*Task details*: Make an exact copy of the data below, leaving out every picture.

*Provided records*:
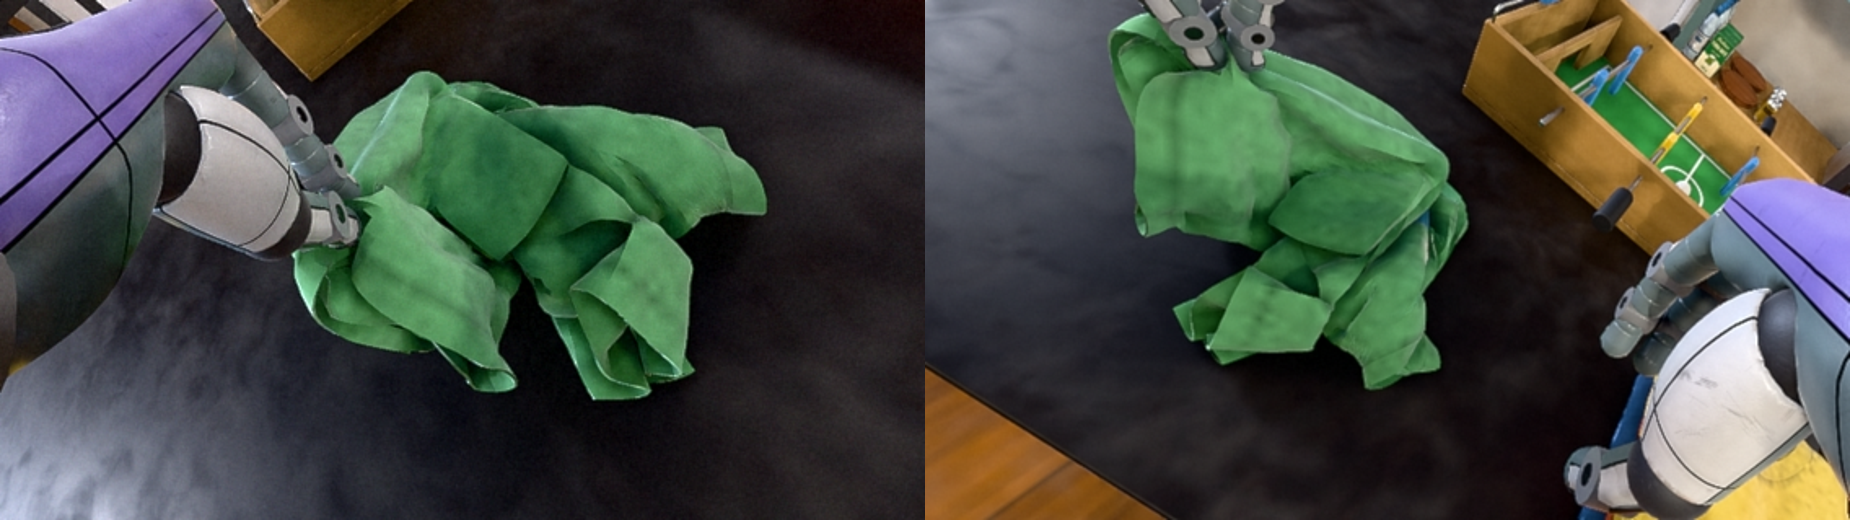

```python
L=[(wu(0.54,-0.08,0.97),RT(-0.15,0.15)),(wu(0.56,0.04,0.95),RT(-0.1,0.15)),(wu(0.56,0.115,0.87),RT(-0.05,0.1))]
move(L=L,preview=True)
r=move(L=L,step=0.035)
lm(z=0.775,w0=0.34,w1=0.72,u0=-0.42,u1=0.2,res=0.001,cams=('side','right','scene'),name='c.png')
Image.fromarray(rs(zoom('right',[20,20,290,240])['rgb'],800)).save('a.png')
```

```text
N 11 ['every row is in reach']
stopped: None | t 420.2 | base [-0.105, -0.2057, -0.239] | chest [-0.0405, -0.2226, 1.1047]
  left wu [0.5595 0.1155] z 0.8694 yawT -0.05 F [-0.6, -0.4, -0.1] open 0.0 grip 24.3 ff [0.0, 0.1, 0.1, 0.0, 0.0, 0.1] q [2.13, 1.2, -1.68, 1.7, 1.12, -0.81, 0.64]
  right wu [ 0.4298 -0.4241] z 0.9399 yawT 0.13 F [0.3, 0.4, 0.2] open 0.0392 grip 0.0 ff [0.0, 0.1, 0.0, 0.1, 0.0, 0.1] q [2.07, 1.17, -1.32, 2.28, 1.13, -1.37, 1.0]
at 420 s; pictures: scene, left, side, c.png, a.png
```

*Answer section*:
```python
L=[(wu(0.54,-0.08,0.97),RT(-0.15,0.15)),(wu(0.56,0.04,0.95),RT(-0.1,0.15)),(wu(0.56,0.115,0.87),RT(-0.05,0.1))]
move(L=L,preview=True)
r=move(L=L,step=0.035)
lm(z=0.775,w0=0.34,w1=0.72,u0=-0.42,u1=0.2,res=0.001,cams=('side','right','scene'),name='c.png')
Image.fromarray(rs(zoom('right',[20,20,290,240])['rgb'],800)).save('a.png')
```

```text
N 11 ['every row is in reach']
stopped: None | t 420.2 | base [-0.105, -0.2057, -0.239] | chest [-0.0405, -0.2226, 1.1047]
  left wu [0.5595 0.1155] z 0.8694 yawT -0.05 F [-0.6, -0.4, -0.1] open 0.0 grip 24.3 ff [0.0, 0.1, 0.1, 0.0, 0.0, 0.1] q [2.13, 1.2, -1.68, 1.7, 1.12, -0.81, 0.64]
  right wu [ 0.4298 -0.4241] z 0.9399 yawT 0.13 F [0.3, 0.4, 0.2] open 0.0392 grip 0.0 ff [0.0, 0.1, 0.0, 0.1, 0.0, 0.1] q [2.07, 1.17, -1.32, 2.28, 1.13, -1.37, 1.0]
at 420 s; pictures: scene, left, side, c.png, a.png
```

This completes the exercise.